カクテルは様々なお酒を混ぜ合わせて作るが、そのお酒ごとに風景の要素を設定し、カクテルを実際に作ると、同時にそのカクテルのイメージにあった風景が生成されたら面白いのではないか。そんな着想で開発されたのが北陸先端科学技術大学院大学・宮田研究室が開発した「Landscape Bartender」だ。
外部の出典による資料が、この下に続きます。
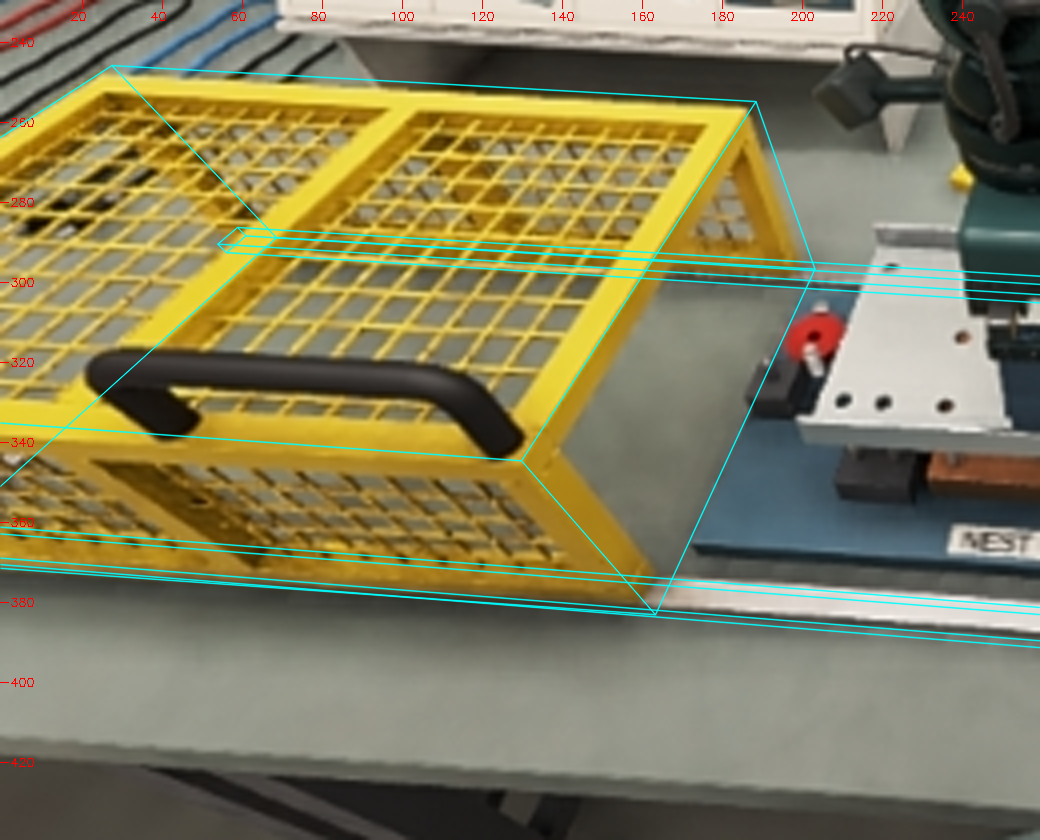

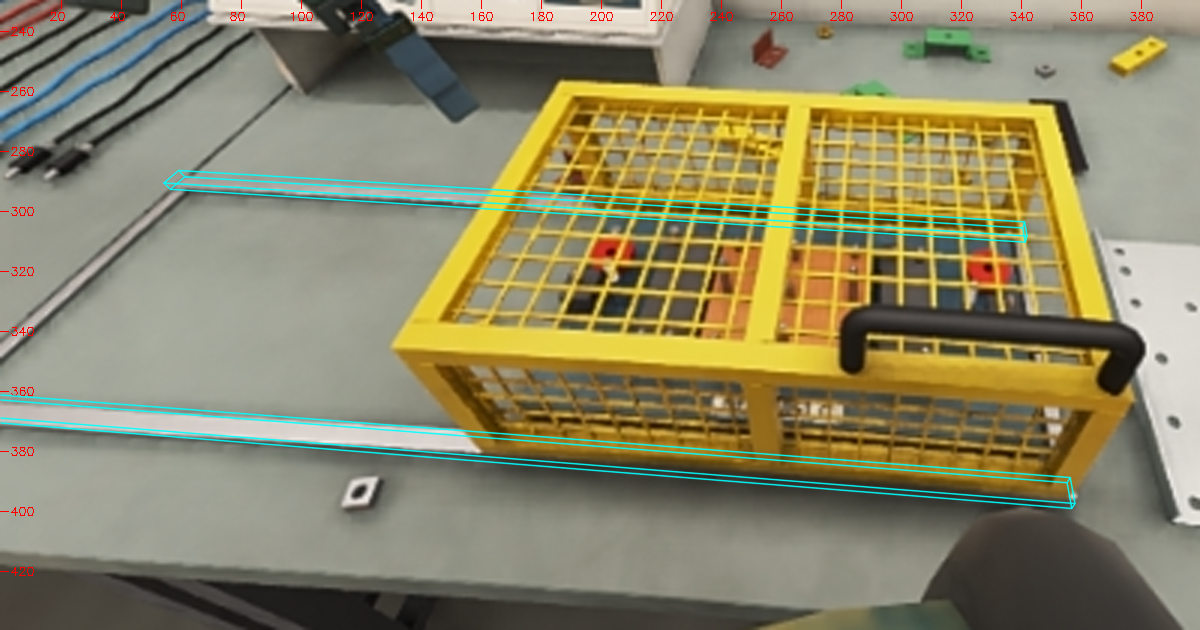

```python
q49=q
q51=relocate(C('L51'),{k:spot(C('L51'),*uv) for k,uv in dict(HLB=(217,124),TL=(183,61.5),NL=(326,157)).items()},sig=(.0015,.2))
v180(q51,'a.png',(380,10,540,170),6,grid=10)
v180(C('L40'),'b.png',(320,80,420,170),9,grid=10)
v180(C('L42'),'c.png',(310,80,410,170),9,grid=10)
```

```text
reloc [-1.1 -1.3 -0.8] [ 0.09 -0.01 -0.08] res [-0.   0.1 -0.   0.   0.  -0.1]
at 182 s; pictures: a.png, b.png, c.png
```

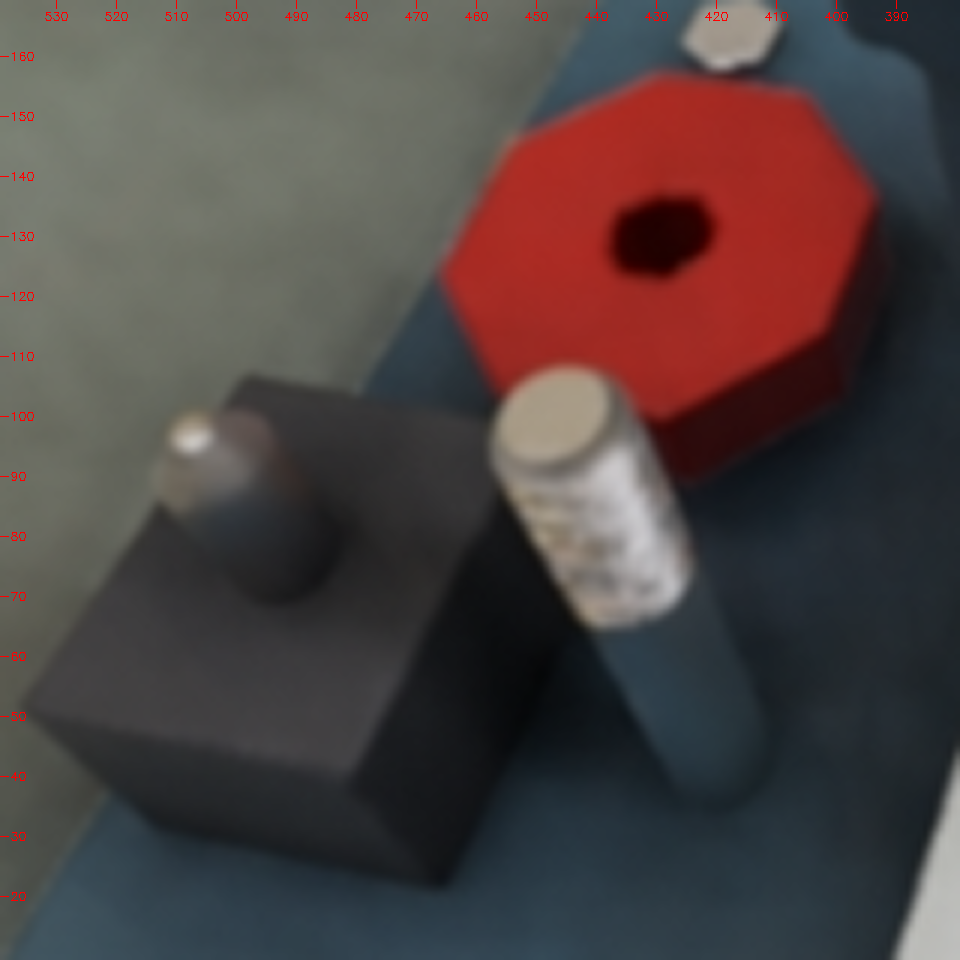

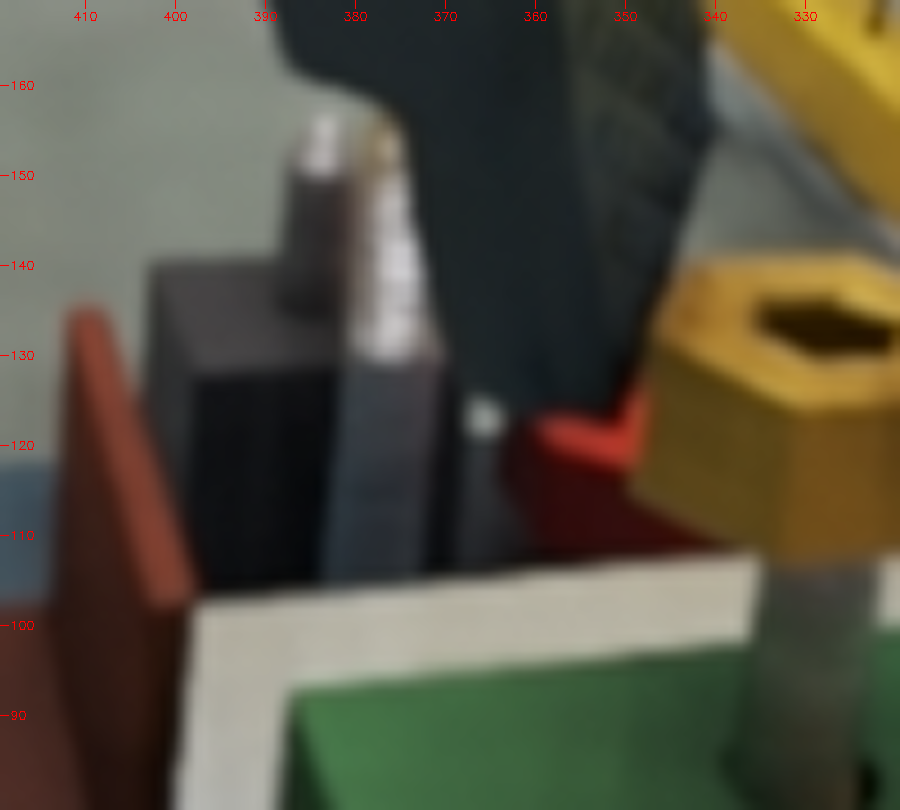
風景の生成要素は8種類。サイドボードには8本のボトルが並んでおり、どのお酒をどのくらい使ったかはここで計量している。好きなお酒を好きなだけシェイカーに入れてあとはお決まりのパーテンダーのシェイクアクションで振るだけ。シェイカーには三軸の加速度センサーが取り付けられており、どのお酒をどのくらいの割合で混ぜて、どのように振るかで風景がプロシージャル生成される。最近の3Dゲームグラフィックスはプロシージャル技術がトレンドだが、Landscape Bartenderはある意味、この技術を最も直接的にエンターテインメントに結びつけた作品といえるかもしれない。
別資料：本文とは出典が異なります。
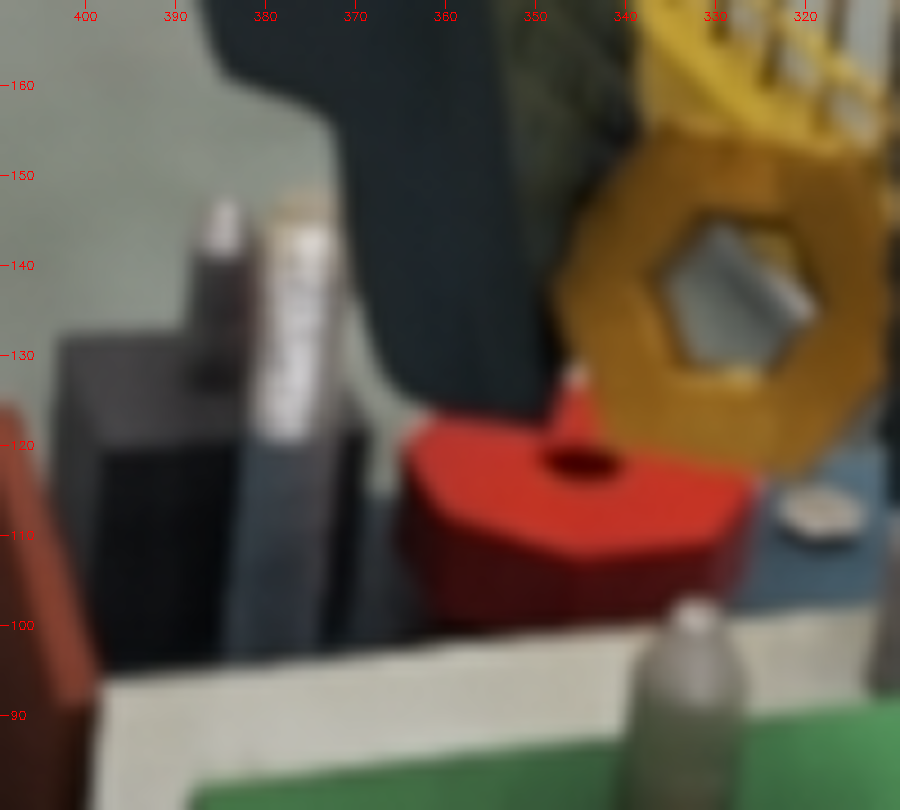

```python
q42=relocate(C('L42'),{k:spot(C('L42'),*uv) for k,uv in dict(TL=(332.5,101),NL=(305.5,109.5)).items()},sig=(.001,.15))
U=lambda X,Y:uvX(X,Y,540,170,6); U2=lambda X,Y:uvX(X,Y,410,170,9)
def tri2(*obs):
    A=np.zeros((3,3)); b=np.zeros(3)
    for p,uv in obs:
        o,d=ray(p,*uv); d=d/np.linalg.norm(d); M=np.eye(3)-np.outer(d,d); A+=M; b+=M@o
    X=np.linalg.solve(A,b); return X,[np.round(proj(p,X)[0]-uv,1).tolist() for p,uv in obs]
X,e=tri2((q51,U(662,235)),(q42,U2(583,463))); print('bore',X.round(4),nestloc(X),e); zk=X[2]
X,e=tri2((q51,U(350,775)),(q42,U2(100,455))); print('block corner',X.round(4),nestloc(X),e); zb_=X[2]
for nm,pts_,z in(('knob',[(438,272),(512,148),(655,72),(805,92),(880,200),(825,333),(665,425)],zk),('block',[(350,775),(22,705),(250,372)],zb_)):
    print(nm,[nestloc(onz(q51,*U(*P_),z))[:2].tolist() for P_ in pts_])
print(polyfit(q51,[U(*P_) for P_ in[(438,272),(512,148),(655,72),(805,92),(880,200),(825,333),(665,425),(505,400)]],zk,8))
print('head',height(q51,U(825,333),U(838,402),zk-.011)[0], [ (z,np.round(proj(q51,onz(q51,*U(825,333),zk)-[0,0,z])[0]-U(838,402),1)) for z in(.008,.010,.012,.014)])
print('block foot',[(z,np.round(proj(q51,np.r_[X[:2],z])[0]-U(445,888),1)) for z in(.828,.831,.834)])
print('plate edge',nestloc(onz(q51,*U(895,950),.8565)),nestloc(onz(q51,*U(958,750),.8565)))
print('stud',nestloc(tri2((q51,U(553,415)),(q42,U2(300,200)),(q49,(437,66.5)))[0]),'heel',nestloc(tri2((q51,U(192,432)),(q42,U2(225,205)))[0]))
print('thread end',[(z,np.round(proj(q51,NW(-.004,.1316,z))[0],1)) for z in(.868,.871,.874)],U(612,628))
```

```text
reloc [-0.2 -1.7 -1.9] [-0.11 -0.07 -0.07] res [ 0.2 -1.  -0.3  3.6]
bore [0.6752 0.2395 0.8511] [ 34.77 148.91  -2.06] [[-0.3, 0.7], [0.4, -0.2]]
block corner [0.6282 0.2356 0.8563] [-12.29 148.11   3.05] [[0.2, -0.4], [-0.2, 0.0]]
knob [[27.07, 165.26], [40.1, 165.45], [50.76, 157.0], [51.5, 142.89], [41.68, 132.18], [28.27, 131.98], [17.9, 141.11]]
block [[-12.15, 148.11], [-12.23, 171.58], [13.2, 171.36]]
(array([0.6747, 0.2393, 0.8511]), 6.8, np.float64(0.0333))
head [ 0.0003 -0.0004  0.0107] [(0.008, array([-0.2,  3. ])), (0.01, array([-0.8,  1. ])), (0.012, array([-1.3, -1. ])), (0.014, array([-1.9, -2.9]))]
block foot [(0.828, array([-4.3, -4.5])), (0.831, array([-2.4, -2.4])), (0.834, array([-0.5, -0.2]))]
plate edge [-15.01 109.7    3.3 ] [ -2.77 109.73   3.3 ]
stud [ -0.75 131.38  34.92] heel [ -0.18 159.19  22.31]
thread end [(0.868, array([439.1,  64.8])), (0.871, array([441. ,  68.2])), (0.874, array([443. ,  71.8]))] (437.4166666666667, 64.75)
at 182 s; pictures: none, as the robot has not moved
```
お酒の要素には「砂」「岩」があり、この混ぜ具合で土地の造形が決定される。具体的には、砂が多いと滑らかな土地になるとのこと。「水」の要素もあり、出来た土地と水の量の関係で植物の繁殖具合が変わってくる。
「太陽」と「月」の要素もあって、この混ぜ具合で朝、昼、夕方、晩が決定される。
シェイカーは各要素の混ぜ合わせ割合以外の風景生成要素決定に利用される。例えばシェイカーを縦に振ると地面の凹凸が強く表れ、横に振ると地面が横に広がって平らになる。同じ割合で区別が難しい朝と夕方の切り分けもシェイカーの振り方で決まるようにしている。具体的には思いっきり振ると夕焼け、振ってからしばらく待つと朝焼けになるようにしたとのこと。
実際にお酒の味が風景と同じになるかは貴方の判断次第……といったところだが、「自分で作り上げた風景を見ながら一杯」というのはなかなかオツなものなのでは?